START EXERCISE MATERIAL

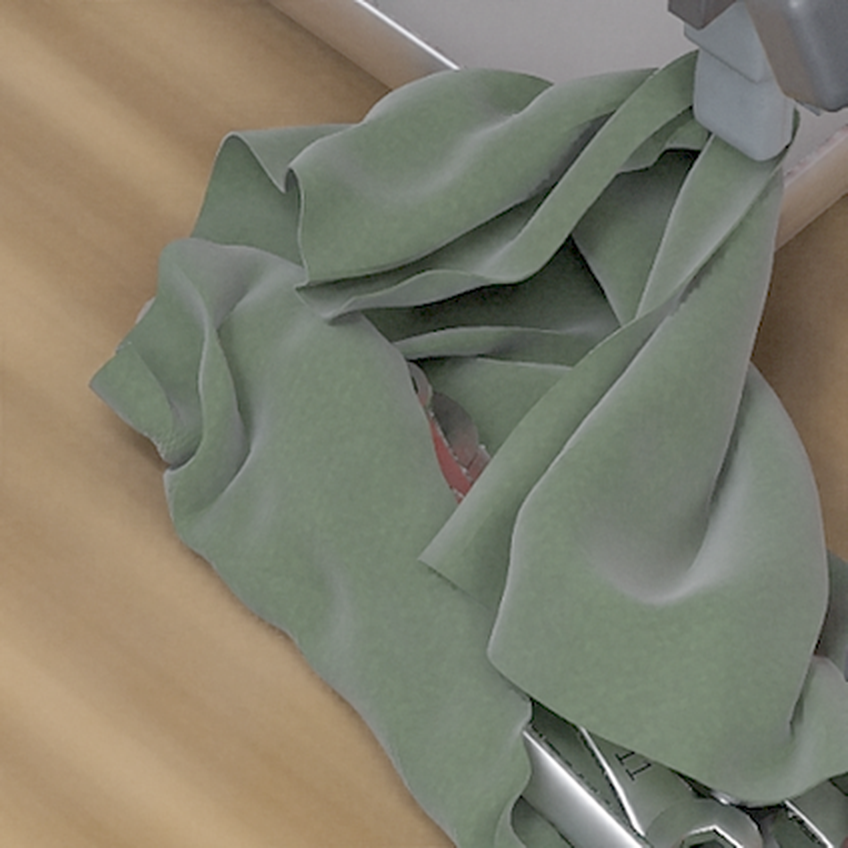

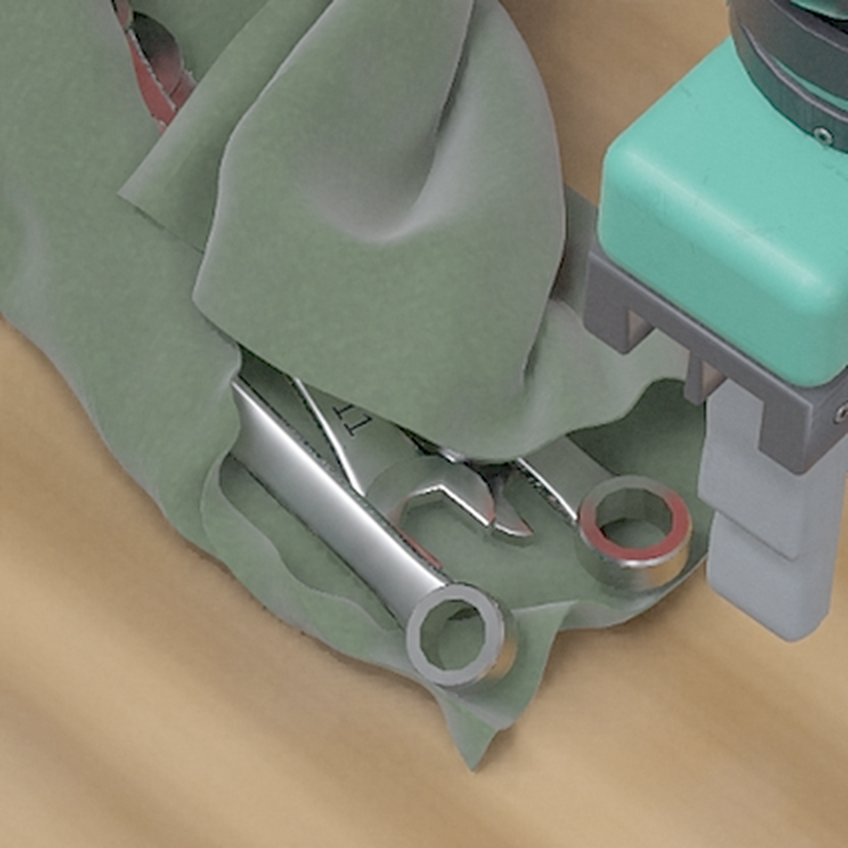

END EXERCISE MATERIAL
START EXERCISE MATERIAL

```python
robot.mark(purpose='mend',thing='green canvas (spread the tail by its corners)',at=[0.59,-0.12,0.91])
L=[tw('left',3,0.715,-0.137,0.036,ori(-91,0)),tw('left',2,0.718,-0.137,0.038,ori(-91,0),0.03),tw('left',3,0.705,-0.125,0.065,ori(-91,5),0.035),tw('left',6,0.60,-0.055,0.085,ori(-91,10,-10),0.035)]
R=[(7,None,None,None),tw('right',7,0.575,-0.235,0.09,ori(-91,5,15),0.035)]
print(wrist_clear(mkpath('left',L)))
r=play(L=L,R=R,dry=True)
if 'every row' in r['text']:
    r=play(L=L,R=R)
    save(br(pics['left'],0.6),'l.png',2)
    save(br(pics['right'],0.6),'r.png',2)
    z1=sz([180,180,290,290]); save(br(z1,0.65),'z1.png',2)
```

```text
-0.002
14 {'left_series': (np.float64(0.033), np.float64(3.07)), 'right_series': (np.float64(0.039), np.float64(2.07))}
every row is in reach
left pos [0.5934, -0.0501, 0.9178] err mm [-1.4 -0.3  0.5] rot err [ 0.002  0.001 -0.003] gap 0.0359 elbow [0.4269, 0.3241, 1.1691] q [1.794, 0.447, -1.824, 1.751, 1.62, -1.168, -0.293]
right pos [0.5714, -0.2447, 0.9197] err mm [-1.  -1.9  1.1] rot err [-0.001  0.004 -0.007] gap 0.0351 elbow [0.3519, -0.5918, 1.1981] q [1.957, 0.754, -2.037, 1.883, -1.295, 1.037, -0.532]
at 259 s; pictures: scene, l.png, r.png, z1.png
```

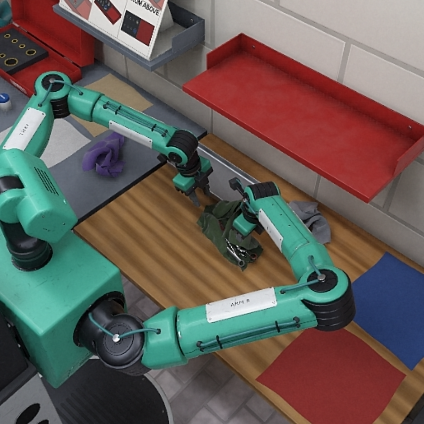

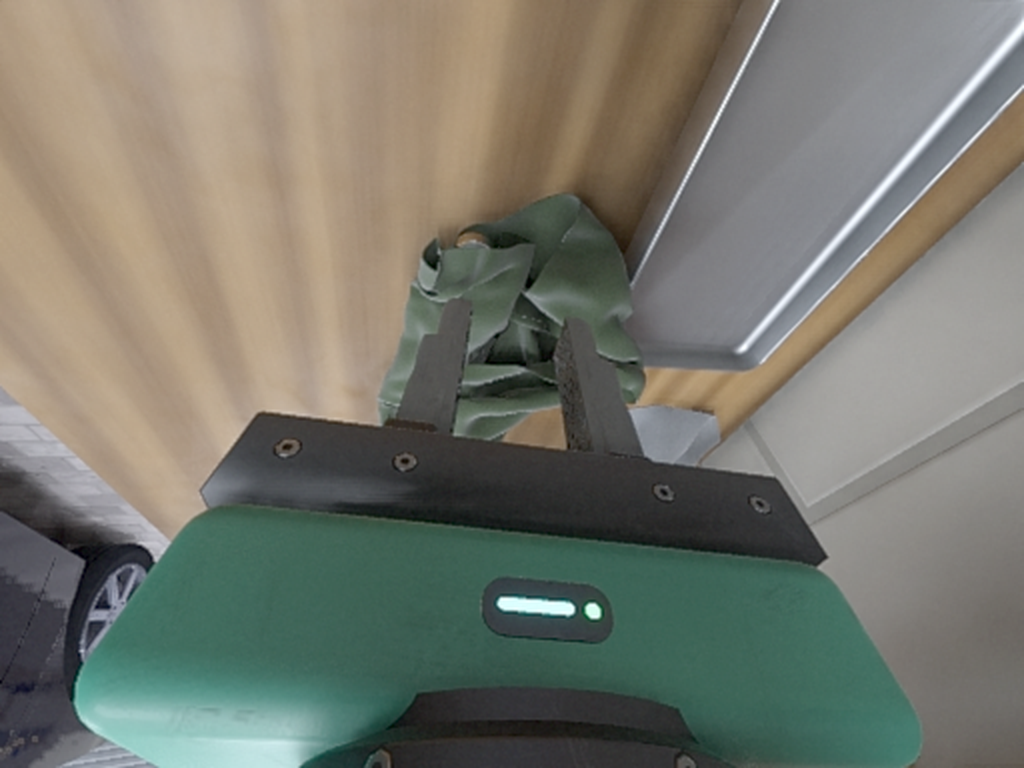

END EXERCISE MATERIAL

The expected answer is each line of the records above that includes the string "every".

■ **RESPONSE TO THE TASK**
if 'every row' in r['text']:
every row is in reach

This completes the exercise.